İşte bu yüzden Skibbe göreve geldikten sonra girişilen transfer harekatında önceliklerden birisi de top tekniği yüksek, iyi bir stoper almaktı. Dünya üzerinde de bu tip bir stoperi bulmak çok zor, bu yüzden de Galatasaray'ın ince eleyip sık dokuması lazımdı ve sonunda Fernando Meira transferi gerçekleşti. Meira'nin futbol hayatına baktığımızda da oldukça iyi işler yaptığını görüyorduk. Benfica'da kendisini parlattıktan sonra, Stuttgart'a gelmiş ve burada beş sezon boyunca mücadele etti, takımın kaptanlığına kadar yükseldi. Ayrıca Meira'nın lider özelliklerinden de bahsetmek lazım. Bu yüzden de tam Galatasaray'ın aradığı bir futbolcuydu ve 2008/2009 sezonunda bu transfer gerçekleşti. Kağıt üzerinde bakıldığında, geçtiğimiz sezonu harika geçiren Servet Çetin'le beraber iyi bir ikili kurulduğu görülüyordu ve Kewell'ın, Baros'un geldiği sezonda sistemin asıl anahtarının Meira olacağı söyleniyordu.

Aslında sakatlıklar falan derken, Meita sezona stoper oynayarak başlayamadı. Futbolcuyu öncelerde ön libero olarak izledik ve tekniği sayesinde de bu bölgede rahatlıkla oynayabiliyordu. Sakatlıklar düzeldikten sonra da stoper mevkisine geçti ama Servet Çetin'le asla uyumlu bir ikili olamadılar. Hatta Meira'nın futbolu, Servet Çetin'in futbolunu daha da parlattı ve harika bir Servet Çetin izlerken, beklentileri karşılayamayan bir Meira vardı. O beklenen geriden iyi oyun kurma, hücumu geriden başlatma gibi özellikleri çok iyi durumdaydı, bu açıdan da Servet'in açığını kapattı ama işin savunma tarafında beklenileni veremedi diyebilirim. Böyle olunca da Zenit'in 5.7 milyon avro'luk teklifine hayır denmedi ve sezon ortasında takımdan ayrılmış oldu. Futbolcuyu aldığımız ücretle, sattığımız ücret arasındaki farka baktığımızda kazançlı bir iş başardık ama Hamburg maçı öncesinde stoper sorunu yaşarken, böyle bir transfere onay vermek tam bir intihardı.

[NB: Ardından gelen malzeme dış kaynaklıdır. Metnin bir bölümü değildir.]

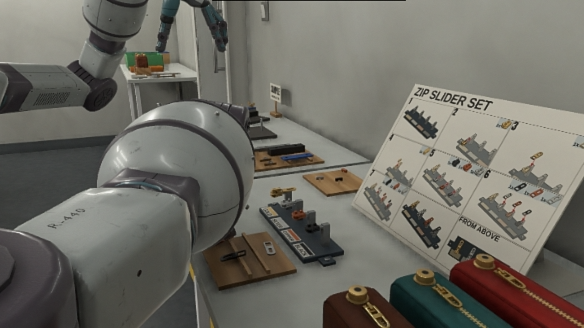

Meira şimdilerde Zenit formasını giyiyor ama ne durumda olduğunu bilmiyorum. Artık 32 yaşına geldi ve tecrübesinin doruk zamanlarını yaşıyor. Ama gönül isterdi, hala Galatasaray'da oynasın ve yılların getirdiği şu savunma sorununu çözsün. İyi bir Meira her zaman fark yaratırdı ama bazen olmayınca olmuyor. Meira'dan beklediklerimiz, bugün Neill'den bekliyoruz ve ben bu durumdan memnunum.